ENDPOINT_NAME = 'autopilot-experiment-6d00f17b55464fc49c45d74362f284ce'
runtime = boto3.client('runtime.sagemaker')

#: Define a test payload to send to your endpoint.
payload = {
    "data":{
        "features": {
            "values": [45,"blue-collar","married","basic.9y",'unknown',"yes","no","telephone","may","mon",461,1,999,0,"nonexistent",1.1,93.994,-36.4,4.857,5191.0]
        }
    }
}

#: Submit an API request and capture the response object.
response = runtime.invoke_endpoint( 
EndpointName=ENDPOINT_NAME, 
ContentType='application/json', 
Body=json.dumps(payload)
)

#: Print the model endpoint's output.
print(response['Body'].read().decode())

Congratulations! You have learned how to use SageMaker Autopilot to automatically train and deploy a machine learning model.

Step 5: Clean up your AWS resources

It is a best practice to delete resources that you are no longer using so that you don't incur unintended charges.

If you ran the CloudFormation template in Step 1 to create a new SageMaker Studio domain, continue with the following steps to delete the domain, user, and the resources created by the CloudFormation template.

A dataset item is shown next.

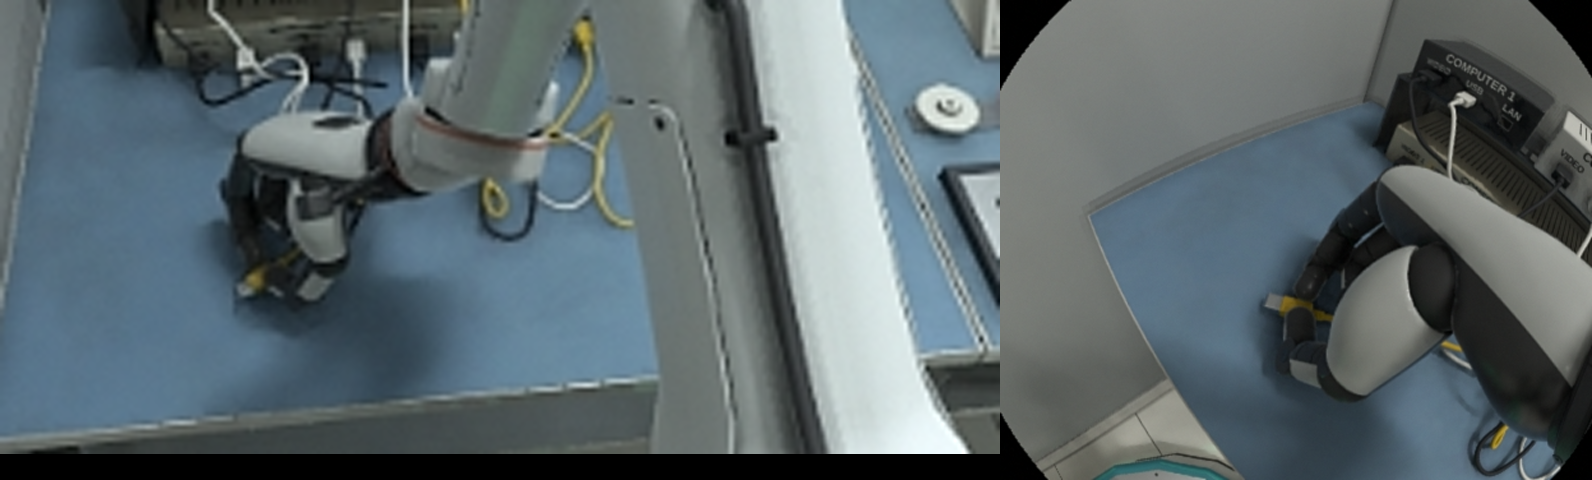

To open the CloudFormation console, enter CloudFormation into the AWS console search bar, and choose CloudFormation from the search results.

In the CloudFormation pane, choose Stacks. From the status drop down list, select Active. Under Stack name, choose CFN-SM-IM-Lambda-catalog to open the stack details page.

On the CFN-SM-IM-Lambda-catalog stack details page, choose Delete to delete the stack along with the resources it created in Step 1.

Conclusion

Congratulations! You have now completed the Automatically Create Machine Learning Models tutorial.

You have successfully used SageMaker Autopilot to automatically build, train, and tune models, and then deploy the best candidate model to make predictions.